У Шагала было много причин быть мрачным: унылые короткие дни Санкт-Петербурга, и неудовлетворенность школой, и неуверенность в собственном художественном развитии, и отказ барона Гинцбурга в покровительстве. Судя по мемуарам Шагала – не вполне надежным в этом пункте, поскольку они писались после революции, когда в интересах Шагала было опорочить его прежний контакт с богачом, – Гинцбург положил конец своей денежной помощи без какого-либо предупреждения и объяснения:
«Однажды, когда я пришел получить десять рублей, его величественный лакей сказал, протягивая мне деньги: «Вот… и это в последний раз». Подумал ли барон и его домашние, что станется со мной, когда я спущусь по его великолепной лестнице? Могу ли я заработать на жизнь своими рисунками? Или этим он просто сказал мне: «Позаботься о себе сам, продавай газеты».
Почему же тогда он удостаивал меня беседами, будто верил в мой художественный талант?
Я ничего не мог понять. А там и нечего было понимать.
Ведь это я страдал, а не он… Прощайте, Барон!»
В следующем году Гинцбург умер, так что Шагал мог безопасно выставлять его в качестве примера бесчувственности представителя высшего сословия. Но озлобленность Шагала наводит на мысль, что он все еще испытывал боль от прекращения их прежних отношений. Гинцбург был столь же наперсником, сколь и покровителем, Шагал много писал ему о своем одиночестве, о неуверенности в себе. Причина отказа в продолжении денежной помощи могла заключаться в том, что барону надоело терпеть нарциссизм Шагала в излияниях его чувств.
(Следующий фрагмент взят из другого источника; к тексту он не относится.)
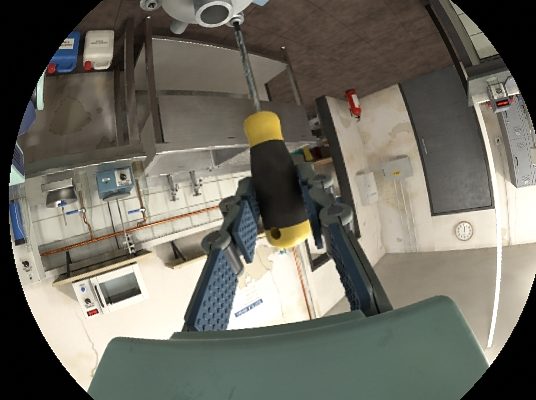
Той зимой Шагал под впечатлением от свадьбы сестры Анюты пишет картину «Русская свадьба». Это первая важная картина, законченная в Санкт-Петербурге. В ней в серо-коричневых тонах изображены унылые, лишенные деревьев улицы Витебска и рахитичные домики под тусклым светом уличных ламп. Полная пафоса и все же жалкая провинциальная процессия выглядит типично русской, хотя при этом вызывает в памяти духов Брейгеля (Шагал называл его «мужицкий Брейгель»), его работами он восхищался в Эрмитаже. Однако невеста и жених – евреи, и среди русских крестьян и танцоров есть также несколько других образов: водонос, одетый в талес и клоунский колпак, и традиционный еврейский скрипач в форме русского солдата.
Картина предлагает зрителю драму Шагала, драму идентичности еврейского живописца, ведущего битву в царском Санкт-Петербурге, живописца, которого волнует вопрос о его месте в русском искусстве.
Это была первая картина Шагала, которую он продал. Картину купил его покровитель Винавер. «Знаменитый адвокат, депутат, и все же любит он бедных евреев, спускающихся с невестой, женихом и музыкантами с горки на моей картине», – писал Шагал. Но еврейский критик Тугендхольд увидел в картине «нездоровую детскость… и тревожную напряженность современной еврейской «черты». Точно какие-то кровавые погромные страхи отравили его детство, и фантастика его зачастую казалась горячечным бредом больного ребенка». В автобиографии Шагал высказал предположение, что когда бы ни покинул Витебск, то «чем дальше я уходил, тем более испуганным я становился. В моем страхе пересечения «границы» и приближения к армейским лагерям мои цвета становились тусклыми, моя живопись скисала». Зять Шагала Мейер из разговоров с художником об этом периоде заключил, что в то время «фантазии Шагала все еще нуждались в защитном покрове этой ночной атмосферы – «духовного света севера», как он это называл».
В холстах 1908–1909 годов доминировали черные, коричневые и грязно-зеленые тона. Шагал не чувствовал достаточной свободы, чтобы выражать себя, применяя смелые пигменты русских примитивистов или изгнанников Явленского и Кандинского или даже прозрачные тона работ художников «Мира искусства». Сильнее всего на Шагала по-прежнему влиял Рембрандт, но, даже допуская это, мрачность картин «Покойник» и «Русская свадьба» отражает его судорожную, с неосуществленными надеждами жизнь в Санкт-Петербурге. «Я ненавижу цвет русский или цвет Центральной Европы, – говорил Шагал Пьеру Шнейдеру в 1967 году. – Их цвет – это цвет их ботинок. Сутин, я сам – оставили все из-за цвета. Я был очень мрачным, когда приехал в Париж. Я был цвета картошки».